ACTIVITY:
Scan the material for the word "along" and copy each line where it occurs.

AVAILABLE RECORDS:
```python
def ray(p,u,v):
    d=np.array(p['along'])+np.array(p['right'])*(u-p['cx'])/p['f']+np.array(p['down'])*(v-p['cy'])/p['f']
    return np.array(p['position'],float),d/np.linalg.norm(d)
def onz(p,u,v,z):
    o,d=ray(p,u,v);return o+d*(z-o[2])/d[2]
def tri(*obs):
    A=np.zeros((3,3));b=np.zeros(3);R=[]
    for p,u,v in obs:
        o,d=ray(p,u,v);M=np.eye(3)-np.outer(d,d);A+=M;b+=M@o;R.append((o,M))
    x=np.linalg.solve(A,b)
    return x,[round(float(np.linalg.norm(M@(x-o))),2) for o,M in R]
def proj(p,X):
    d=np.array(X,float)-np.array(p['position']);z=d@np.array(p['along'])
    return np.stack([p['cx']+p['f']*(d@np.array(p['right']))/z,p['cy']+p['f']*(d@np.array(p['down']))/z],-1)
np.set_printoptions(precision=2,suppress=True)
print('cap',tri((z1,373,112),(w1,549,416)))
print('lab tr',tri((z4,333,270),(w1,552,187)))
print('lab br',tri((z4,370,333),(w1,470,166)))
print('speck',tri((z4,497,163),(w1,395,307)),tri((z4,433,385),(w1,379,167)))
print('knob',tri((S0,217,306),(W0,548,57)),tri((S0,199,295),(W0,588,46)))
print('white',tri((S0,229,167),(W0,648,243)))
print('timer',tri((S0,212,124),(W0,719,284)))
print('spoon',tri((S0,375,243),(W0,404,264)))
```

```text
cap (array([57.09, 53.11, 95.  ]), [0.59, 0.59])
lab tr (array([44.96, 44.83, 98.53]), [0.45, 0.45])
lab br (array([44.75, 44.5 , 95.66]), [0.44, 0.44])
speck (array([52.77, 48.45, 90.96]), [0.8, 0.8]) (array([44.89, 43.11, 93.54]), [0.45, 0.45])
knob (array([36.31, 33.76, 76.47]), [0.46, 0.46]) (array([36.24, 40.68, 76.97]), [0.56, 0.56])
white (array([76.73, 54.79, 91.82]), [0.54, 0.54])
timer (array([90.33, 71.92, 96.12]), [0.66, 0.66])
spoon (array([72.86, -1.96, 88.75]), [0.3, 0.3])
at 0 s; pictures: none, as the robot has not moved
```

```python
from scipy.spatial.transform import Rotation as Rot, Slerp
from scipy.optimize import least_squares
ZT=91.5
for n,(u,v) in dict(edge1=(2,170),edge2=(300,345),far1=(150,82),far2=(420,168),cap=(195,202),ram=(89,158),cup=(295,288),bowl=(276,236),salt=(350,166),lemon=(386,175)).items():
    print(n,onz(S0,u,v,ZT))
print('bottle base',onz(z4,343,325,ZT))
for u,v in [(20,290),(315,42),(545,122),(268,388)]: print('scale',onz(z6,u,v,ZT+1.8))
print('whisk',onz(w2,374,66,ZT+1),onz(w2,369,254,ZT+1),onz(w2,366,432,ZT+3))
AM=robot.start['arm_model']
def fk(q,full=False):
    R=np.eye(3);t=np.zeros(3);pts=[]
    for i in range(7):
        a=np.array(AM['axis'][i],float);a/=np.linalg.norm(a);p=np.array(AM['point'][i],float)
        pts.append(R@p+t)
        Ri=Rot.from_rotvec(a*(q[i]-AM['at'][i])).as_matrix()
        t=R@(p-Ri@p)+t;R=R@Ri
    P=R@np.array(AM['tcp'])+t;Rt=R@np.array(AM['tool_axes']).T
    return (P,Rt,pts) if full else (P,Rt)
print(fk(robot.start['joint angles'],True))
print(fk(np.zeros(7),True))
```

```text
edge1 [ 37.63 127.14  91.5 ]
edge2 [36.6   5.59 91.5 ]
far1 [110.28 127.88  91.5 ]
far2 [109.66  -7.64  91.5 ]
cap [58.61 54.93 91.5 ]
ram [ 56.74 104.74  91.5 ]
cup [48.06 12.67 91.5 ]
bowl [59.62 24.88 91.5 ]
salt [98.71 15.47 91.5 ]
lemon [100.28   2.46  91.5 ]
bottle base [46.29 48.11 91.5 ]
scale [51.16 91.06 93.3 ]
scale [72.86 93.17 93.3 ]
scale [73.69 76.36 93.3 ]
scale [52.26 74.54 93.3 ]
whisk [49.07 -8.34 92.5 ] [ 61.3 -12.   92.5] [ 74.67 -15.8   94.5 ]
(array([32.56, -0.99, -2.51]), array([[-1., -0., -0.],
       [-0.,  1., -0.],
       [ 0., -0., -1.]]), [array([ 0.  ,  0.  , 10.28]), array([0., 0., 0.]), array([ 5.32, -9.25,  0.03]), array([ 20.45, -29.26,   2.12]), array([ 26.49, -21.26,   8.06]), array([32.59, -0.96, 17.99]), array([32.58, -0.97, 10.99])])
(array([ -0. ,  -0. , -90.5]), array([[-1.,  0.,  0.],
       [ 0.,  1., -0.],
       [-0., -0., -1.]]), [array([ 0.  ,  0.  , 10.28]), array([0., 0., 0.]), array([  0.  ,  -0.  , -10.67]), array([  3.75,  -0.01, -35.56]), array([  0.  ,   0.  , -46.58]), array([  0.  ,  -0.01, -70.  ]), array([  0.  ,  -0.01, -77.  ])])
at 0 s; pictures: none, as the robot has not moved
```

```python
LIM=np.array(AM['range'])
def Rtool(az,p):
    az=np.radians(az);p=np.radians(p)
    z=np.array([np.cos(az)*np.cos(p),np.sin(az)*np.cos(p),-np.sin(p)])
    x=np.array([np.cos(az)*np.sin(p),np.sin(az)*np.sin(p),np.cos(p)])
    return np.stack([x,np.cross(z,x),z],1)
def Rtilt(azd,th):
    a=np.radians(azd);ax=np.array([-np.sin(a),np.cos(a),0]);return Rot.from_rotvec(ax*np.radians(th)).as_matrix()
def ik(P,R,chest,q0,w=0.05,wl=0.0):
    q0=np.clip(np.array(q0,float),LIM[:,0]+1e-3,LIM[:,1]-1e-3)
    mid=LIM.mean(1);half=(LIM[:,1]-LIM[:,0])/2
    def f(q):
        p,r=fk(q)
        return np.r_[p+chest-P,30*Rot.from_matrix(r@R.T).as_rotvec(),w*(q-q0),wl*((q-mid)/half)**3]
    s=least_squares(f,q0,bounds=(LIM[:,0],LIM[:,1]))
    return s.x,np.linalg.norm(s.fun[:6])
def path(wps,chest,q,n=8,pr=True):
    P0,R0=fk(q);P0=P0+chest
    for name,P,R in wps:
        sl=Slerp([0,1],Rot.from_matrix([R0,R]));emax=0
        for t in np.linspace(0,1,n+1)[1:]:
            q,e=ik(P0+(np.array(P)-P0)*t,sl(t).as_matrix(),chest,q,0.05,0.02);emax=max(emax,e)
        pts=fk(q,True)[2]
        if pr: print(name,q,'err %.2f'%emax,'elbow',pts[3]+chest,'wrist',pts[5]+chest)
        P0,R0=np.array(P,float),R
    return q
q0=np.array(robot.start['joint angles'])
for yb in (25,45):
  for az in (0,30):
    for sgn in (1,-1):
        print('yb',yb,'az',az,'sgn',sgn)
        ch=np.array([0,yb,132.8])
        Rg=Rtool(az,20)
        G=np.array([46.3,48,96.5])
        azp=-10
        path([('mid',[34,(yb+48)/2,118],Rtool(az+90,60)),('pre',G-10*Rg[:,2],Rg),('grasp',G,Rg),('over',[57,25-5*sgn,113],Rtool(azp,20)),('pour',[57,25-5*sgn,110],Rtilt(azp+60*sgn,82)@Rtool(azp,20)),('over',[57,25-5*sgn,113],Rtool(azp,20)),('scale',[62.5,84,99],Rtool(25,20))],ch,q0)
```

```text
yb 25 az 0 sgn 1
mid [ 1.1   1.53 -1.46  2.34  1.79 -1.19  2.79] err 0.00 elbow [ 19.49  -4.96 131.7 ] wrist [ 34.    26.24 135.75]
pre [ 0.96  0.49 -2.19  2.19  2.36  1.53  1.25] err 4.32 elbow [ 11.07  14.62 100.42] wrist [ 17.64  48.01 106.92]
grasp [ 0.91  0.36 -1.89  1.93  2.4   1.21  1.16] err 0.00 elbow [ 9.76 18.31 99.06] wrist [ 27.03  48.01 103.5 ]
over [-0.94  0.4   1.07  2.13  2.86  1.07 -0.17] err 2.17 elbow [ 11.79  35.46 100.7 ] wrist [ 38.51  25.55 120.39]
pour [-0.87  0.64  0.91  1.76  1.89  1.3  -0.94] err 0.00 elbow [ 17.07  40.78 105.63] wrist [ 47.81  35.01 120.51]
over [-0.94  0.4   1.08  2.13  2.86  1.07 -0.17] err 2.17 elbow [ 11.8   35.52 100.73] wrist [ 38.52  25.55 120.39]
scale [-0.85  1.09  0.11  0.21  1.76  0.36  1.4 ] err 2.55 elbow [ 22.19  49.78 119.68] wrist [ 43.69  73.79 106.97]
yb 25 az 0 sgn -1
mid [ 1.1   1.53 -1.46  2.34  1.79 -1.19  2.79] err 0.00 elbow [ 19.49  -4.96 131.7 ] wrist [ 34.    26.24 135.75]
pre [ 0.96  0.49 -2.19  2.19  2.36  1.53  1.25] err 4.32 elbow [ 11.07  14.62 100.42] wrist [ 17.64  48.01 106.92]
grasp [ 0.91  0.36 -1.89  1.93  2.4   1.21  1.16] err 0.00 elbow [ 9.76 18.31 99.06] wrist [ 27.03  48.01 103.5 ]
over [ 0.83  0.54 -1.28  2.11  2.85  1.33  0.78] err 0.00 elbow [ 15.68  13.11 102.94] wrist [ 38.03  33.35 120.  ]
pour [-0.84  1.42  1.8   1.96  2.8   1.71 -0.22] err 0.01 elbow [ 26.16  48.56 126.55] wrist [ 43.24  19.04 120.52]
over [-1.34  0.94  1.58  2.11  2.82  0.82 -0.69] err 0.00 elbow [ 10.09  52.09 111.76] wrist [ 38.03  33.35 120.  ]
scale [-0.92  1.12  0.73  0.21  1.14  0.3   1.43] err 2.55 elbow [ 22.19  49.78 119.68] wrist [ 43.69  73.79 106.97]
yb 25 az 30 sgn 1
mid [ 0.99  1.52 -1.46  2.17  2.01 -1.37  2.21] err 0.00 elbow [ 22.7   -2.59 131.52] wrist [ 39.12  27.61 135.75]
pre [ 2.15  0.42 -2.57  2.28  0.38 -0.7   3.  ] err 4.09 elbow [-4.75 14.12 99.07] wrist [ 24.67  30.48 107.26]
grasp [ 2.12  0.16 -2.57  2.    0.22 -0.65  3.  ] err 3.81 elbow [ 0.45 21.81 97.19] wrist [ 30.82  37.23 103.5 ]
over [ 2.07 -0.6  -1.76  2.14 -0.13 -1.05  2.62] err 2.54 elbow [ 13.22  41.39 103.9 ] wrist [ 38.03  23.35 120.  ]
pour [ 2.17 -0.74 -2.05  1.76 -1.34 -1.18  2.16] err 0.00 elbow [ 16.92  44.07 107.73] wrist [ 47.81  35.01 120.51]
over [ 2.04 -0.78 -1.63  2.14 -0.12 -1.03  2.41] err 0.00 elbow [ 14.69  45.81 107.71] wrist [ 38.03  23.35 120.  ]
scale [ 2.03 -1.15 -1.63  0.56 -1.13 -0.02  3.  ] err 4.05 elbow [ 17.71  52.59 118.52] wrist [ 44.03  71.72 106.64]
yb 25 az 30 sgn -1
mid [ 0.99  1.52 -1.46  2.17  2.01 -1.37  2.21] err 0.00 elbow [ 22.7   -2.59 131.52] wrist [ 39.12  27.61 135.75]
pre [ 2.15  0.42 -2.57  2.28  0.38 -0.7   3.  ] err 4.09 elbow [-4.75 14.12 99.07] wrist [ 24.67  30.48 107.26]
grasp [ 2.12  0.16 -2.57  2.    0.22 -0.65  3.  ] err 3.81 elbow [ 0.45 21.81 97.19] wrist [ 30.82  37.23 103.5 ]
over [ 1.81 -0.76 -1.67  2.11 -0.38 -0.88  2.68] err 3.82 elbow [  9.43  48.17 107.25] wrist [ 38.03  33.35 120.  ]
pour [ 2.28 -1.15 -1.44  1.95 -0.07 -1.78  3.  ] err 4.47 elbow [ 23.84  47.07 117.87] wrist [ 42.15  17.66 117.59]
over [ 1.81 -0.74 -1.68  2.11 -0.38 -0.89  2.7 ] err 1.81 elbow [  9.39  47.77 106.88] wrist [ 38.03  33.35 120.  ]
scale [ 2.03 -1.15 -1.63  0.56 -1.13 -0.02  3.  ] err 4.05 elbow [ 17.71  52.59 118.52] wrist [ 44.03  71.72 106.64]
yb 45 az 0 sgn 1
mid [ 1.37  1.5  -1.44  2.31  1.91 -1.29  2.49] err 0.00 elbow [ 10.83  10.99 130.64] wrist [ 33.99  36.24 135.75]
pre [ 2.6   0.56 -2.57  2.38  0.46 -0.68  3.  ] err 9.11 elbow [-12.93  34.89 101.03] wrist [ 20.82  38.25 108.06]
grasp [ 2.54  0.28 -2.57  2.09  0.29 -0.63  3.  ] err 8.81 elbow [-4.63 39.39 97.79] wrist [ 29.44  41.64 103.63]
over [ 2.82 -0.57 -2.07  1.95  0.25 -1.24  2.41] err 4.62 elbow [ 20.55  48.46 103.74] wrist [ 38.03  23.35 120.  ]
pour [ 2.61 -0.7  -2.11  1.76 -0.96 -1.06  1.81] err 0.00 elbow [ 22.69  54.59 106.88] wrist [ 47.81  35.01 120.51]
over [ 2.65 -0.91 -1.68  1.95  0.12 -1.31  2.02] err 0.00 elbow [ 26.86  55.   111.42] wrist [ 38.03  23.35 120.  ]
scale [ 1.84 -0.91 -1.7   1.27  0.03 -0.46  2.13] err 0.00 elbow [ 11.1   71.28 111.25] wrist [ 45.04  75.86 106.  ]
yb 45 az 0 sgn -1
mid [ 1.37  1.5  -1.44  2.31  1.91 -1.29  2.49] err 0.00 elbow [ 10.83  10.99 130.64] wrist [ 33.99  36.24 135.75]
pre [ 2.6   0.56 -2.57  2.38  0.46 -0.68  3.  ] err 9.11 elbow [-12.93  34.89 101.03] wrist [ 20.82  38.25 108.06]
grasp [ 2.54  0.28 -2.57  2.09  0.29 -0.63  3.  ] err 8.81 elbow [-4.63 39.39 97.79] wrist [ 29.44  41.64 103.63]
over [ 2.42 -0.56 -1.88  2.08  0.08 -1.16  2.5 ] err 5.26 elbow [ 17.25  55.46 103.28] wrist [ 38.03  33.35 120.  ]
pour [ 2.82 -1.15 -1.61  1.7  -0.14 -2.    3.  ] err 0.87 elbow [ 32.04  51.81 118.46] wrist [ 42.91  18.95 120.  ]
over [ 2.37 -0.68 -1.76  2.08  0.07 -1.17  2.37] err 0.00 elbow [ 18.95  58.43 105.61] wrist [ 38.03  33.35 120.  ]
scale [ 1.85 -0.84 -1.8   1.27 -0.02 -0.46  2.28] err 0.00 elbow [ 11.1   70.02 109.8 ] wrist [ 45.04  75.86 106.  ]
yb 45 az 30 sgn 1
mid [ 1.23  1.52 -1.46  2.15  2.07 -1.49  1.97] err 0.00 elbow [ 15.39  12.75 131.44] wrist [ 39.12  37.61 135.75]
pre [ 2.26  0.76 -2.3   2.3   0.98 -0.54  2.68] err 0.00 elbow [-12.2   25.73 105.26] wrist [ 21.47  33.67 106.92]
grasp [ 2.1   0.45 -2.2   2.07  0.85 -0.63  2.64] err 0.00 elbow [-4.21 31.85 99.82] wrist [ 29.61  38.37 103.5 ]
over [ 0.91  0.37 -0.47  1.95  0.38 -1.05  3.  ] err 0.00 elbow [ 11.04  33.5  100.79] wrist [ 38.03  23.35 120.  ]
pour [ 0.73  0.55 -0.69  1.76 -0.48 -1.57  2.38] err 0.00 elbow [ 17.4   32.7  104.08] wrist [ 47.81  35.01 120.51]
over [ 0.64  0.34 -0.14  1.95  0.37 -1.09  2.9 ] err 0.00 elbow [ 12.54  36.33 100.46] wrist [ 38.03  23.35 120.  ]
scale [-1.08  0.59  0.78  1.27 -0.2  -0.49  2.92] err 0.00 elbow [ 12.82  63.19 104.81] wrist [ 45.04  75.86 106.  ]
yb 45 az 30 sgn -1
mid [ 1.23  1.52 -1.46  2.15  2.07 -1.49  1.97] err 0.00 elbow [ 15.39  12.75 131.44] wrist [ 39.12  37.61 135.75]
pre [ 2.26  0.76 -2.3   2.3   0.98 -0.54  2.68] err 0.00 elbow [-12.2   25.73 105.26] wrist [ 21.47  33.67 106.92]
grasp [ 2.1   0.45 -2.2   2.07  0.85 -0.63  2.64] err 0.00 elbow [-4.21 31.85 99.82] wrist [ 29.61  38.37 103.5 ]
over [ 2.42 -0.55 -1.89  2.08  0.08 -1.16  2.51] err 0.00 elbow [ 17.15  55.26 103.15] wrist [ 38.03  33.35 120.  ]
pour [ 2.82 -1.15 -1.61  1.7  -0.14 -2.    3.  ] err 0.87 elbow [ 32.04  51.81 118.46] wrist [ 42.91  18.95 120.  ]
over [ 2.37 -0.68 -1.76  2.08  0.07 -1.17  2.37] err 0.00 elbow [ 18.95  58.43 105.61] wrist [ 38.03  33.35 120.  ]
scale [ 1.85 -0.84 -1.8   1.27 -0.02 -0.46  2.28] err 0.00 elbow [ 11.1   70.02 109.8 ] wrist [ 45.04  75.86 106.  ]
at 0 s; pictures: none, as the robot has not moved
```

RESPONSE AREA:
    d=np.array(p['along'])+np.array(p['right'])*(u-p['cx'])/p['f']+np.array(p['down'])*(v-p['cy'])/p['f']
    d=np.array(X,float)-np.array(p['position']);z=d@np.array(p['along'])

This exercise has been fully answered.